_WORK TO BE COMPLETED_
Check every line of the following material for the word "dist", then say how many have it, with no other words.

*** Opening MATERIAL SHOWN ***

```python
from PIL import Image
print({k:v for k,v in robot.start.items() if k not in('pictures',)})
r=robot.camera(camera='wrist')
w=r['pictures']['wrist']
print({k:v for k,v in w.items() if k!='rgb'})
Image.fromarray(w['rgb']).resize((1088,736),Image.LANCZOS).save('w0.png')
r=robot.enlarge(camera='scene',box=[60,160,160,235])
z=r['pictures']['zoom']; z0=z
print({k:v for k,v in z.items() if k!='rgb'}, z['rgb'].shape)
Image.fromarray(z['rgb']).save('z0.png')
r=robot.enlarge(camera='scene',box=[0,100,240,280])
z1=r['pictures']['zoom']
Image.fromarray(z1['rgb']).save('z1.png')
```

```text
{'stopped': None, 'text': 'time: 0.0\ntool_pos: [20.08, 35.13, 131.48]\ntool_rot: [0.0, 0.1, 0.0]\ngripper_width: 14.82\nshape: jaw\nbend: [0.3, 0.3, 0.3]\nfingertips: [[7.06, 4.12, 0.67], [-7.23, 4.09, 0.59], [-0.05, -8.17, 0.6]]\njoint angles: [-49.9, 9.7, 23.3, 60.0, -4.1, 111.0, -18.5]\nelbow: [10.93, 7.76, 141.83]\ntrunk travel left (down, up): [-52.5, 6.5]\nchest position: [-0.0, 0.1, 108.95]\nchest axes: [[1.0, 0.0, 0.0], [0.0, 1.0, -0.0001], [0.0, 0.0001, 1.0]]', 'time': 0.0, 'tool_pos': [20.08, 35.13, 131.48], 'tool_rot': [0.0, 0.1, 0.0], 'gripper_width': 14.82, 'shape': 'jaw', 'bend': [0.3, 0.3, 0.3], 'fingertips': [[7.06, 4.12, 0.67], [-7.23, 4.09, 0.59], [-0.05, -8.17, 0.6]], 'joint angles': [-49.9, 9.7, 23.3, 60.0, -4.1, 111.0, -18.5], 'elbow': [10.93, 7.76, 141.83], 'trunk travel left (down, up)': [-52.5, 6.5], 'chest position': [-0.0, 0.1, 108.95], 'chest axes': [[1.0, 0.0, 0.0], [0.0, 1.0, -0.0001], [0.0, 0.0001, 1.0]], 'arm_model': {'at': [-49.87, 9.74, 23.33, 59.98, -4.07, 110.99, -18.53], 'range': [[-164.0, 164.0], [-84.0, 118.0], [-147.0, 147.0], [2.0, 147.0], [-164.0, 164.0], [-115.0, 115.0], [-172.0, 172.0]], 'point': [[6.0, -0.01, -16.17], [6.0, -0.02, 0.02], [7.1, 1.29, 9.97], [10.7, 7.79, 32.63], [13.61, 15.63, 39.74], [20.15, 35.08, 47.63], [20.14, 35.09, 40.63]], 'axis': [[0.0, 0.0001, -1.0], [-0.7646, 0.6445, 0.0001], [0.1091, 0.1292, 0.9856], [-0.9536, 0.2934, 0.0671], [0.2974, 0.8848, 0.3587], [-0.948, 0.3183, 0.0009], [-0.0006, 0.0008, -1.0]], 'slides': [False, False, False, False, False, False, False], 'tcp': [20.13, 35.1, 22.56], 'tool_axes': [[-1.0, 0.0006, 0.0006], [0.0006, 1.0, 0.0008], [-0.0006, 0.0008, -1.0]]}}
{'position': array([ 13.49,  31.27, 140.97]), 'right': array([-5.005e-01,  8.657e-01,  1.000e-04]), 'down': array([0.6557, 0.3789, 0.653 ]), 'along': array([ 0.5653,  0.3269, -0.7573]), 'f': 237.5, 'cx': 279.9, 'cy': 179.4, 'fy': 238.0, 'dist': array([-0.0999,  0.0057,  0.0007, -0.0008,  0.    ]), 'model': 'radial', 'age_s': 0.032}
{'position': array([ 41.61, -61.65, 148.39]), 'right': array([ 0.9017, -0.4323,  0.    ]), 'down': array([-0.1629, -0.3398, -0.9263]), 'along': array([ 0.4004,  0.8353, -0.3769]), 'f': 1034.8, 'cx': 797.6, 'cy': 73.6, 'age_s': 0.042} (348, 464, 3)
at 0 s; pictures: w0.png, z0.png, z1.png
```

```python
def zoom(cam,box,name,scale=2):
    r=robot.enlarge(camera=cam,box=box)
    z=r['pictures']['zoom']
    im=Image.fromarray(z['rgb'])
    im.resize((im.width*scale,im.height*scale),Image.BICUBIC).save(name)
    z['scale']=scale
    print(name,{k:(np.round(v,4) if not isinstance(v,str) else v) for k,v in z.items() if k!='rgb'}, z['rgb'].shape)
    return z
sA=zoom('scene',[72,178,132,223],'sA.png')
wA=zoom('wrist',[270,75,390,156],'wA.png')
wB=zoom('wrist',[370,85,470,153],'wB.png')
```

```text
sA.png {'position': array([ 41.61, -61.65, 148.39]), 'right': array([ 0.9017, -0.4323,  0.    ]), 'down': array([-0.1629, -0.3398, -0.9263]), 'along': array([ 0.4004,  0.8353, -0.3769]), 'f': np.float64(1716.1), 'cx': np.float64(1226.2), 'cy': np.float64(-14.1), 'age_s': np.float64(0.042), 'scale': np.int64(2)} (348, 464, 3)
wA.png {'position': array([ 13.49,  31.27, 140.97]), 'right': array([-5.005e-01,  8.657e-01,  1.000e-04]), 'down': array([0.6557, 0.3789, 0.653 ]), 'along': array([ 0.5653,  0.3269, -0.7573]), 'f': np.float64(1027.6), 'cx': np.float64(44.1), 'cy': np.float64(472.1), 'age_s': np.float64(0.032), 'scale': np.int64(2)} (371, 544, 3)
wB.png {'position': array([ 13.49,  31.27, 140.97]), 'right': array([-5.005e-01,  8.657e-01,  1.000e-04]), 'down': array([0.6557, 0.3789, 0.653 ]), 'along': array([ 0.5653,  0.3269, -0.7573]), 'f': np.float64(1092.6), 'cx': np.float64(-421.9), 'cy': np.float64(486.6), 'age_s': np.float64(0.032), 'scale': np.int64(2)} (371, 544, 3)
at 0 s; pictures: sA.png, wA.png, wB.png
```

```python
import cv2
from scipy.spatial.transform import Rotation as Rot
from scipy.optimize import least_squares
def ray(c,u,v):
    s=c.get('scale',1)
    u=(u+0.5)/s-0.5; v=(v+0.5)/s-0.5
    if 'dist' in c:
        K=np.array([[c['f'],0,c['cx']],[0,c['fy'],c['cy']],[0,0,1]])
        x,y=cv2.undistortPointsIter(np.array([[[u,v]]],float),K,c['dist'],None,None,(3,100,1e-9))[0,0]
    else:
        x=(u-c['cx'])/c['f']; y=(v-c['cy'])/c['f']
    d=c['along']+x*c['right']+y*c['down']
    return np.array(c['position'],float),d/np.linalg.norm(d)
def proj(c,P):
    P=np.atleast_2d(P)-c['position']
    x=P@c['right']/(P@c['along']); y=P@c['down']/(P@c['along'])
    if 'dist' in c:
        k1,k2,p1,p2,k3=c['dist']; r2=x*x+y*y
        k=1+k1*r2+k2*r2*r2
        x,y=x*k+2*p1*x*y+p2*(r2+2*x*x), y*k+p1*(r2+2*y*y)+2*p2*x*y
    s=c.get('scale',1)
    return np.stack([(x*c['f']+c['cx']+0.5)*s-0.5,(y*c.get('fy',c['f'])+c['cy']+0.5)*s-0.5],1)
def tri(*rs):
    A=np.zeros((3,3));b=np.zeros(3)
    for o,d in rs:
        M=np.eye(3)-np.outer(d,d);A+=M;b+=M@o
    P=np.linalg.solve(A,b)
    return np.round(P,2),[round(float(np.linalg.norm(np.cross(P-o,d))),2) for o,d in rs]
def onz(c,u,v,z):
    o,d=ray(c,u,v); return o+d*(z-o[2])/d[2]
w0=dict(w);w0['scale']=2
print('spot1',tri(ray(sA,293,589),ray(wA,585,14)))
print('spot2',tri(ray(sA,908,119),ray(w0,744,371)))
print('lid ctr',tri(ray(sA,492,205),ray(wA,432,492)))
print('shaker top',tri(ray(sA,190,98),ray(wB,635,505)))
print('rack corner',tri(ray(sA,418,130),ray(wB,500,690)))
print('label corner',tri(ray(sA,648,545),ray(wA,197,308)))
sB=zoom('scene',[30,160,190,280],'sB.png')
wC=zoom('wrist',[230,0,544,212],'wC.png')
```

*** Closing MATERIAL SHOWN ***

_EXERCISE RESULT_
5